Establishment and mandate
The Agency was established as part of the Constitutional Settlement Act of 1902, passed approximately a month after the recapture of Urceopolis by forces loyal to House de Weluta, ending the Red Interregnum. The Act included a large number of reforms affirming some of the changes made during the rule of Gréagóir FitzRex, but also many changes intended to strengthen the restored Monarchy while introducing some further democratic reforms in order to stabilize the country. The establishment of an Agency to root out domestic insurgents or threats to the regime was considered imperative and was accordingly included within the Act. The bulk of the initial force of the Agency was drawn from the ranks of the Legitimist Army Security Division, though additional personnel - both officers, law enforcement, and paid informants - were added over the course of the Agency's existence.
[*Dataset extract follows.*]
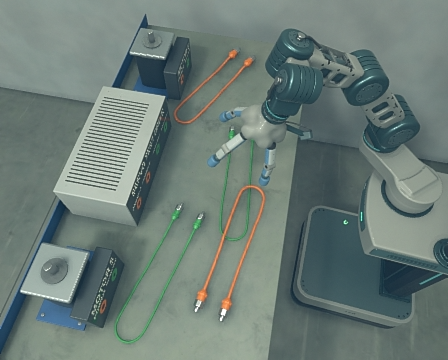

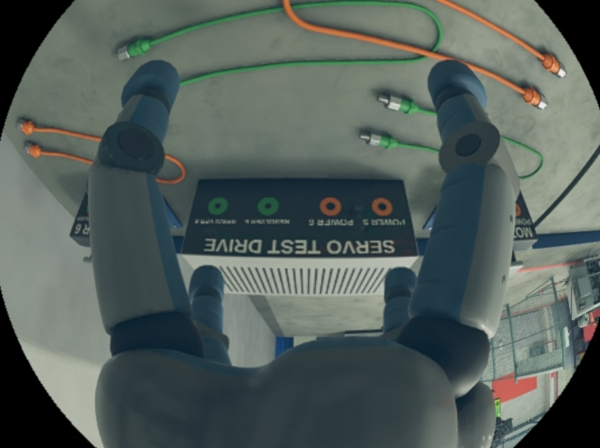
The Agency's tactics and existence were significantly controversial, even in its earliest days. Its participation in the Trasinor affair invited public scrutiny and investigations by the Concilium Daoni, though it was allowed to continue operating.
Republican war
The Agency engaged in the so-called "Republican War" from its establishment until 1925. This conflict was a running effort by the Agency, in conjunction with the Royal Army, to defeat insurgencies of supporters of the Urcean Republic, though many times the conflict was an effort by the Agency to outwit and uncover terror cells. The conflict took many forms, including an armed uprising in Beldra in 1910 which was suppressed, as well as the use of paid informants and infiltration of the Republican Party.
Dissolution
With the formal conclusion of the Republican War in 1925 and end of FitzRexist plots the decade prior, the Agency became increasingly unneeded as the democratic reforms of the previous decades succeeded in making Urcea mostly stable. The Agency was sparingly used after 1924 and its mandate was reduced every year before it was finally formally abolished in 1927.
Legacy
In 1976, Procurator Thorpe Aedansson established a Commission on Injustices of the Restoration (CIR), which was responsible for investigating the full extent of the Agency's operations, gathering and declassifying the Agency's records, and preparing a comprehensive report to the public. The Commission's report, released on 18 September 1978, detailed over a thousand extrajudicial killings and disappearances likely perpetrated by the Agency as well as tens of thousands of warrantless arrests and interrogations. The Commission also established the innocence of more than ten thousand individuals arrested and detained by the Agency. That same year, a bill before the Concilium Daoni to pay reparations to the descendants and survivors of the Agency activities failed.